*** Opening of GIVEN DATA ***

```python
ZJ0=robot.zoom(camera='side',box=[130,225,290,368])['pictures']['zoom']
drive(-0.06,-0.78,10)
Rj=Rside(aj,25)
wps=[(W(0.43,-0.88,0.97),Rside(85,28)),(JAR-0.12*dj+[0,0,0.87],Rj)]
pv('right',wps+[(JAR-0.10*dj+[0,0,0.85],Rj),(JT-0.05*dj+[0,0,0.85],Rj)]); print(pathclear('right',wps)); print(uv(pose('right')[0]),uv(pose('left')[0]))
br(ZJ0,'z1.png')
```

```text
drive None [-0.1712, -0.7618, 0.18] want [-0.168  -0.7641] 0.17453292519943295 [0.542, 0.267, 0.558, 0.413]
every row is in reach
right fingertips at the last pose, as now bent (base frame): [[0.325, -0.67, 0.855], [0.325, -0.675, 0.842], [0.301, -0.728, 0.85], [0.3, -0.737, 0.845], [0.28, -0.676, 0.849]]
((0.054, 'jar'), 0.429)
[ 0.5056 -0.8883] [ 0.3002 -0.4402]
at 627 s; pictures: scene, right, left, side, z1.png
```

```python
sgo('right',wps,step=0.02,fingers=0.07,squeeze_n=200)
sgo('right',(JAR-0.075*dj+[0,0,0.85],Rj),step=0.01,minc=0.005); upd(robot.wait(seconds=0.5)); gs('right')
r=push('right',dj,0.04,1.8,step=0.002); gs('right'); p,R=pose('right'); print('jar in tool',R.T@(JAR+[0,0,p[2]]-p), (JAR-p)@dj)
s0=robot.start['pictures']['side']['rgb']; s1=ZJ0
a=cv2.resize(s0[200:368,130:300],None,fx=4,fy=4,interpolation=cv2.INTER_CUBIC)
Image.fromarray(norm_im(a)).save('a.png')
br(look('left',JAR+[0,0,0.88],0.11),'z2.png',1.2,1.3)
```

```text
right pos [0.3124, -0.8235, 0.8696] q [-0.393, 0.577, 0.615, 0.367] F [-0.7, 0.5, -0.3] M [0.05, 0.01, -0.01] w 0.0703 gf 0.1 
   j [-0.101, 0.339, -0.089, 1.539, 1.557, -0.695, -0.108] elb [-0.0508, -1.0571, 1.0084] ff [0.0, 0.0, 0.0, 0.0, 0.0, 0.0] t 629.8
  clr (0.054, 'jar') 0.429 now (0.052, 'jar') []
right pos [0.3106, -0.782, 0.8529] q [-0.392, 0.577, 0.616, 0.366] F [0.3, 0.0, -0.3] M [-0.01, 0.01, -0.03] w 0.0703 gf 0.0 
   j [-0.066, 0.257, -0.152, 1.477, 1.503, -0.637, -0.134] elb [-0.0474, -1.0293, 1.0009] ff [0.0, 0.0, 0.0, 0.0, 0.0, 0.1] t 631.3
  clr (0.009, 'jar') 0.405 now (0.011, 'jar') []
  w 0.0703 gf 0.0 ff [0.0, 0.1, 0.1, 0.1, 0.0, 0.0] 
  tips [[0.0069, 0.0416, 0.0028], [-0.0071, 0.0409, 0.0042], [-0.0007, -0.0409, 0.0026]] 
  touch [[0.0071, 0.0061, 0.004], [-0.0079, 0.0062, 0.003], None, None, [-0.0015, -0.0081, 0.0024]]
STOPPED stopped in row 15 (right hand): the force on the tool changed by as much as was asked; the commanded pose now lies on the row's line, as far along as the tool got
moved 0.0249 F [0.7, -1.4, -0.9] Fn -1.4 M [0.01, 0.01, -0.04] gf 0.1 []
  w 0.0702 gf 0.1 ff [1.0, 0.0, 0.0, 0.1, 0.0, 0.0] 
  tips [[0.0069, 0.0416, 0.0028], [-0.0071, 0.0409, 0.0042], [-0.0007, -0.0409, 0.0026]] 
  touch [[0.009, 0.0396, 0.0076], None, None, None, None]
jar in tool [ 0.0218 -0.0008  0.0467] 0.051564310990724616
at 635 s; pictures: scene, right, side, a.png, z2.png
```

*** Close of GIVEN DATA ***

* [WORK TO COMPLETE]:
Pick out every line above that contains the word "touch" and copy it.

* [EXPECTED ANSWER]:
  touch [[0.0071, 0.0061, 0.004], [-0.0079, 0.0062, 0.003], None, None, [-0.0015, -0.0081, 0.0024]]
  touch [[0.009, 0.0396, 0.0076], None, None, None, None]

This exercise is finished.